One benefit of flipping condos is that it can be easier to find more reliable comps and feel confident in your ARV estimate. After all, what’s better than an exact replica of the unit in question, when you’re looking for comps for a flip? Of course, if no units in the same complex have sold recently, then your valuation may be less precise. So keep a close eye on sales within the complex you’re considering!
The bottom line
Flipping condos can be a great way for new real estate investors to get started. The property purchase price and renovation costs are often cheaper, the risk of unforeseen structural problems is far lower, and there tends to be less direct competition from other investors.
Still, flipping condos is not identical to flipping detached single-family homes or multi-family units. There are a few differences that investors need to understand before buying, including condo association costs and rules.
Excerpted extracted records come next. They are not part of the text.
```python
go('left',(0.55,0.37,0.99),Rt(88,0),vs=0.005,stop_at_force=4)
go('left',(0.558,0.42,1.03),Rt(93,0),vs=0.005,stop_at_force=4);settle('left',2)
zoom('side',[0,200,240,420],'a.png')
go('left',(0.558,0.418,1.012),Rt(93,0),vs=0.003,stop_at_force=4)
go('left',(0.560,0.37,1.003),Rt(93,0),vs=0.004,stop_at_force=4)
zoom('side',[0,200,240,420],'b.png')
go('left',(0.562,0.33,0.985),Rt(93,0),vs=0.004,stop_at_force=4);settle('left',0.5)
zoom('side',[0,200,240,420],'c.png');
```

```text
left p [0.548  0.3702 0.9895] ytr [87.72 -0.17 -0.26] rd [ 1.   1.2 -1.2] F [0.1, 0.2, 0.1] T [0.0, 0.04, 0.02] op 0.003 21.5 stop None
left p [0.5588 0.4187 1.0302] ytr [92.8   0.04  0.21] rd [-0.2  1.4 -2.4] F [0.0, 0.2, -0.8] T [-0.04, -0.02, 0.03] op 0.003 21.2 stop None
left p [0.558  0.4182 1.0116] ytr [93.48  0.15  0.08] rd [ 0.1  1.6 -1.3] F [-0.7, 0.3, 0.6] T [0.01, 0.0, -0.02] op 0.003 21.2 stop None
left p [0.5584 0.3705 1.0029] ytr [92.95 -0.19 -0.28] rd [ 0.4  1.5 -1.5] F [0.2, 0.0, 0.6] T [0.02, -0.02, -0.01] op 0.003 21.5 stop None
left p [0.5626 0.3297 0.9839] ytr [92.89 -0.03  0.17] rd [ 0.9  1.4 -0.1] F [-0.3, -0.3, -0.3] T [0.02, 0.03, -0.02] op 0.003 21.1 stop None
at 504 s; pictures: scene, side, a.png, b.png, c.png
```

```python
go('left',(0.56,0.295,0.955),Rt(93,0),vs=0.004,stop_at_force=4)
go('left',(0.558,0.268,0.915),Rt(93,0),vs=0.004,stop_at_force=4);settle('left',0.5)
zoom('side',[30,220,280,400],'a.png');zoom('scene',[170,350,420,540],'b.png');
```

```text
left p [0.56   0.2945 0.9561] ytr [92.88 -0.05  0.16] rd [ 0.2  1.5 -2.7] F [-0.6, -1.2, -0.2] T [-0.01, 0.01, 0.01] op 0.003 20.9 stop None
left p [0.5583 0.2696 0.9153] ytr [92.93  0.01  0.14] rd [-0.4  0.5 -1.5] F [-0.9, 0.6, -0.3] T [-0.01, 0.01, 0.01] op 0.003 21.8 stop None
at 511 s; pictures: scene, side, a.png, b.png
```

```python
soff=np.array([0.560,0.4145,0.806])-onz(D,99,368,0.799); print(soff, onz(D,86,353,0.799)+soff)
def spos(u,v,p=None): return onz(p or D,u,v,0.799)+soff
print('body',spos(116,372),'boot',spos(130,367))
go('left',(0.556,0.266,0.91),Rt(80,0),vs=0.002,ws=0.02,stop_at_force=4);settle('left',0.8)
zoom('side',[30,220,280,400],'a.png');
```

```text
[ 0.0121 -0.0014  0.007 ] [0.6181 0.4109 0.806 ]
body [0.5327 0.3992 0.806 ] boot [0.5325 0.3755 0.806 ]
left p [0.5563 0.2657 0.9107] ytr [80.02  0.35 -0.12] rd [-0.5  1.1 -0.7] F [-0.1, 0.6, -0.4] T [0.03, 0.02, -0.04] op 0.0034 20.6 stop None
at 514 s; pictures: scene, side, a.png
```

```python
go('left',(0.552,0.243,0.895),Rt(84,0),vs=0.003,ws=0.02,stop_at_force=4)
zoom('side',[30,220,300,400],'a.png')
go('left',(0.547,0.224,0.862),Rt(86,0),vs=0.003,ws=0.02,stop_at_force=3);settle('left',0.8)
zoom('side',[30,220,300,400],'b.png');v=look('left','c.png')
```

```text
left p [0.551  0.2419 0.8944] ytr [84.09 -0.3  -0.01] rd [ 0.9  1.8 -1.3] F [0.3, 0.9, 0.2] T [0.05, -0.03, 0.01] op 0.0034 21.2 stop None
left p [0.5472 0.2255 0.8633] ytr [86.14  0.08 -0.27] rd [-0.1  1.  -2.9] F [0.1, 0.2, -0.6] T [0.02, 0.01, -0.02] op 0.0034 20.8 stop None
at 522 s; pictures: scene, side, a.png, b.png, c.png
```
Pay particular attention to condo association rules pertaining to renovations, and speak to the chairperson of the condo association before buying, as a safety precaution. Some associations are friendlier toward flippers than others and are more enthusiastic about renovation projects.
Remember, you can use the same funding options for flipping condos as you can for flipping townhomes and detached homes. Through a hard money lender like LendingHome, you can finance up to 90% of the purchase price and 100% of the renovation costs.
At the end of the day, run the numbers forwards and backwards before buying, budget for unexpected expenses, and your next condo flip should run smoothly and profitably.